ECLI:NL:HR:2011:BR3062

Hoge Raad

Datum uitspraak
23 september 2011
Publicatiedatum
5 april 2013
Zaaknummer
11/01236
Instantie
Hoge Raad
Type
Uitspraak
Rechtsgebied
Civiel recht
Procedures
  • Cassatie
Vindplaatsen
  • Rechtspraak.nl
AI samenvatting door LexboostAutomatisch gegenereerd

Verzoek tot teruggeleiding van een minderjarige op basis van het Haags Kinderontvoeringsverdrag

In deze zaak heeft de Hoge Raad op 23 september 2011 uitspraak gedaan in een cassatieprocedure betreffende de teruggeleiding van een minderjarige.
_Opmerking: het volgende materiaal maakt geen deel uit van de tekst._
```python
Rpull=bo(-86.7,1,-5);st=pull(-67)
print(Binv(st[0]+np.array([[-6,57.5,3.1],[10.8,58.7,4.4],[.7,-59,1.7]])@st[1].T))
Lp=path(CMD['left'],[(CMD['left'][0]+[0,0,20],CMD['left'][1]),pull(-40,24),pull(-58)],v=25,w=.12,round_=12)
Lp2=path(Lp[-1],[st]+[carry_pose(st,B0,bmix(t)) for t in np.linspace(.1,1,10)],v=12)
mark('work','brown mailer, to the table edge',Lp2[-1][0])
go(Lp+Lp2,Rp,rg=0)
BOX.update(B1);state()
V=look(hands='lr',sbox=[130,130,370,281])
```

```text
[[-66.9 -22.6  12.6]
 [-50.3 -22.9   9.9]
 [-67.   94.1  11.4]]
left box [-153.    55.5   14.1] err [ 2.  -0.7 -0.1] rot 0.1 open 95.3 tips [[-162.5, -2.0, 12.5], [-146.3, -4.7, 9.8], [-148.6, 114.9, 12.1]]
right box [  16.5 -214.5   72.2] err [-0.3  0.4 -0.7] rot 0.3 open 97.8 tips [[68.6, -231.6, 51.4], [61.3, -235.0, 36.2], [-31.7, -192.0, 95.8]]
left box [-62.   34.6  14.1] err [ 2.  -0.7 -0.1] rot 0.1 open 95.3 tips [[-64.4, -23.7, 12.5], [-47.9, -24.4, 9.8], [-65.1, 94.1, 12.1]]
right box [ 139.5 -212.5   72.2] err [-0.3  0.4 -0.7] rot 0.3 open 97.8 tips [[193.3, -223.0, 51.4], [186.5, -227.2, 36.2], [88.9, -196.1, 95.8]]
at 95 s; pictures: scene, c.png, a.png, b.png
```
De vader, verzoeker tot cassatie, had beroep ingesteld tegen een beschikking van het gerechtshof te 's-Gravenhage, die op 9 maart 2011 was gegeven. De Centrale Autoriteit, verweerder in cassatie, trad op namens de moeder, die in Frankrijk woonachtig is. De vader had eerder een verzoek ingediend tot teruggeleiding van de minderjarige op grond van artikel 12 van het Haags Kinderontvoeringsverdrag 1980. De Hoge Raad verwijst naar de eerdere beschikkingen van de rechtbank en het hof, waarin de feiten en het verloop van het geding zijn uiteengezet. De advocaat-generaal L. Strikwerda had geconcludeerd tot verwerping van het beroep, waarop de advocaat van de vader schriftelijk had gereageerd. De Hoge Raad oordeelde dat de klachten die in de cassatie zijn aangevoerd, niet tot cassatie konden leiden. Dit oordeel werd gemotiveerd door te stellen dat de klachten geen nadere motivering behoefden, aangezien zij niet nopen tot beantwoording van rechtsvragen die van belang zijn voor de rechtseenheid of de rechtsontwikkeling. De Hoge Raad heeft het beroep van de vader dan ook verworpen, en de beschikking is openbaar uitgesproken door raadsheer J.C. van Oven.

Uitspraak

23 september 2011
Eerste Kamer11/01236
DV/AS
Hoge Raad der Nederlanden
Beschikking
in de zaak van:
[De vader],
wonende te [woonplaats],
VERZOEKER tot cassatie,
advocaat: mr. P. Garretsen,
t e g e n
DE CENTRALE AUTORITEIT,
gevestigd te 's-Gravenhage,
mede optredend namens [de moeder],
wonende te [woonplaats], Frankrijk,
VERWEERSTER in cassatie,
niet verschenen.
Partijen zullen hierna ook worden aangeduid als de vader en de Centrale Autoriteit.
1. Het geding in feitelijke instanties
Voor het verloop van het geding in feitelijke instanties verwijst de Hoge Raad naar de navolgende stukken:
a. de beschikking in de zaak FA RK 10-8085 van de rechtbank 's-Gravenhage van 27 januari 2011;
b. de beschikking in de zaak 200.082.059/01 van het gerechtshof te 's-Gravenhage van 9 maart 2011.
De beschikking van het hof is aan deze beschikking gehecht.
2. Het geding in cassatie
Tegen de beschikking van het hof heeft de vader beroep in cassatie ingesteld. Het cassatierekest is aan deze beschikking gehecht en maakt daarvan deel uit.
De Centrale Autoriteit heeft geen verweerschrift ingediend.
De conclusie van de Advocaat-Generaal L. Strikwerda strekt tot verwerping van het beroep.
De advocaat van de vader heeft op 22 juli 2011 schriftelijk op die conclusie gereageerd.
3. Beoordeling van de middelen
De in de middelen aangevoerde klachten kunnen niet tot cassatie leiden. Zulks behoeft, gezien art. 81 RO, geen nadere motivering nu de klachten niet nopen tot beantwoording van rechtsvragen in het belang van de rechtseenheid of de rechtsontwikkeling.
4. Beslissing
De Hoge Raad verwerpt het beroep.
Deze beschikking is gegeven door de vice-president J.B. Fleers als voorzitter en de raadsheren A.M.J. van Buchem-Spapens, W.A.M. van Schendel, F.B. Bakels en C.A. Streefkerk, en in het openbaar uitgesproken door de raadsheer J.C. van Oven op 23 september 2011.